GCSE results: Pass rates and top grades edge upwards
There has been a slight increase in the GCSE pass rate and the percentage of top grades this year, despite concerns about the difficulty of exams.
The pass rate edged up to 67.3% in England, Wales and Northern Ireland – up 0.4 percentage points on last year.
The percentage of papers given a top grade (7 or A and above) rose 0.3 percentage points to 20.8% on 2018.
The rise comes as head teachers in England warned toughened GCSEs were demoralising some candidates.
More than 700,000 teenagers are receiving their GCSE results in England, Wales and Northern Ireland, after a string of reforms to the exams system.
Exam boards and exam regulators make efforts to hold standards steady so as not to disadvantage pupil sitting new exams.
A new numerical grading system and tougher exams have been introduced in England, while elsewhere many GCSEs are still graded A* to G.
In England, 837 candidates got a clean sweep of 9s – the very top grade – in all their subjects.
However, head teachers have warned that some lower-attaining pupils have been so disillusioned they refused to sit the exams or even their mocks.
Why pass rates never change much
England’s exams regulator Ofqual and the exams board insist they are keeping standards the same over time through a system of comparable outcomes.
Exam boards do this by making adjustments to grade boundaries during the marking process, having married the difficulty of papers with the predicted ability of the group of students sitting the exams.
This means the percentages achieving different grades nationally never changes very much from year to year.
But where exams are perceived harder, the grade boundaries may be lowered. For example, on Pearson/Edexcel’s higher maths paper, the pass mark – (a 4 in England) – was just 22%.
Schools Minister Nick Gibb said the comparable outcomes system ensured that candidates were not treated unfairly by the raising of standards.

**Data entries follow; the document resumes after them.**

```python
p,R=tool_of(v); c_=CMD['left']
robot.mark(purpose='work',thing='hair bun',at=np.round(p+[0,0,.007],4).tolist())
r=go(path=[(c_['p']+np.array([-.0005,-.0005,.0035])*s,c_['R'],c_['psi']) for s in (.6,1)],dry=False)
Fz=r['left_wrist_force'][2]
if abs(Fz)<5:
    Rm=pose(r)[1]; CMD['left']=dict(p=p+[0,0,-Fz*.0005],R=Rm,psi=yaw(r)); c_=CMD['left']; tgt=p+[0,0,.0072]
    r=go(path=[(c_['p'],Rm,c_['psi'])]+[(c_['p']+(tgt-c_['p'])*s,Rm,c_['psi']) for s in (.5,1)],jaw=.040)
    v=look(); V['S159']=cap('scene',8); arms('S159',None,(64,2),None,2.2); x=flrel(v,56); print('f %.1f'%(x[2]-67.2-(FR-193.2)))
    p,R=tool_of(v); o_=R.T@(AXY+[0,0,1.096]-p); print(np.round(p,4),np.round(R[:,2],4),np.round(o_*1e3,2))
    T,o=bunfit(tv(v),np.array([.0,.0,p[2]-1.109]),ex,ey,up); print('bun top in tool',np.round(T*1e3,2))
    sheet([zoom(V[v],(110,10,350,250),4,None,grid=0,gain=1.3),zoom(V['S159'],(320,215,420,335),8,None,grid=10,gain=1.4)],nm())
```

But Geoff Barton, general secretary of the heads’ union ASCL, said while the increased rigour may have been in the interest of the more able students, it had come at the expense of the more vulnerable ones.
He called for the exams to be tweaked to make them “less of an ordeal” and said a more “humane way” to assess the abilities of young people was required.
How hard are the GCSEs?
An illustration of how tough some of these exams were is shown by where grade boundaries were set for Pearson/Edexcel’s science papers.
In the chemistry paper, a pass was awarded at 22.5% while those getting a grade 9 could afford to get 20% of the paper wrong – as the very top grade was awarded at 80%.
In physics, the pass mark was 26.5% – and to get a 7 (formerly an A), 62% was required. Grade 9 candidates needed to get 77% of the paper correct.
While in French, for the same exam board, a pass was a score of 30% and a grade 9 was 81%.
The National Education Union warned of the impact these tougher exams were having on student mental health and wellbeing, adding that many young people were left feeling “disillusioned, disengaged and stressed”.
And the National Association of Head Teachers said there was a risk the “general” element of the GCSE was being lost, which was a “disservice to all concerned”.
Other key facts
There were an estimated 5.2 million GCSE entries – up 50,000 on 2018, a 1.4% rise, reflecting a 1.5% rise in the 16 year-old population.
But entries in some subjects, notably those included in the English Baccalaureate (EBacc) group now used as a school performance measure, are rising at a faster rate:
- English: 4.4%
- maths: 4.2%
- double science: 4.8%
- history: 7.1%
- geography: 3.4%
- modern languages: 3%
- computer science: 7.2%
Art and design also saw an increase, of 9.5%, as other equivalent arts subjects declined.
The results also show:
- Boys continue to do better than girls in maths
- Boys continue to do better than girls in physics and chemistry but by less than in 2018
- Girls continue to do better than boys in biology but by less than in 2018.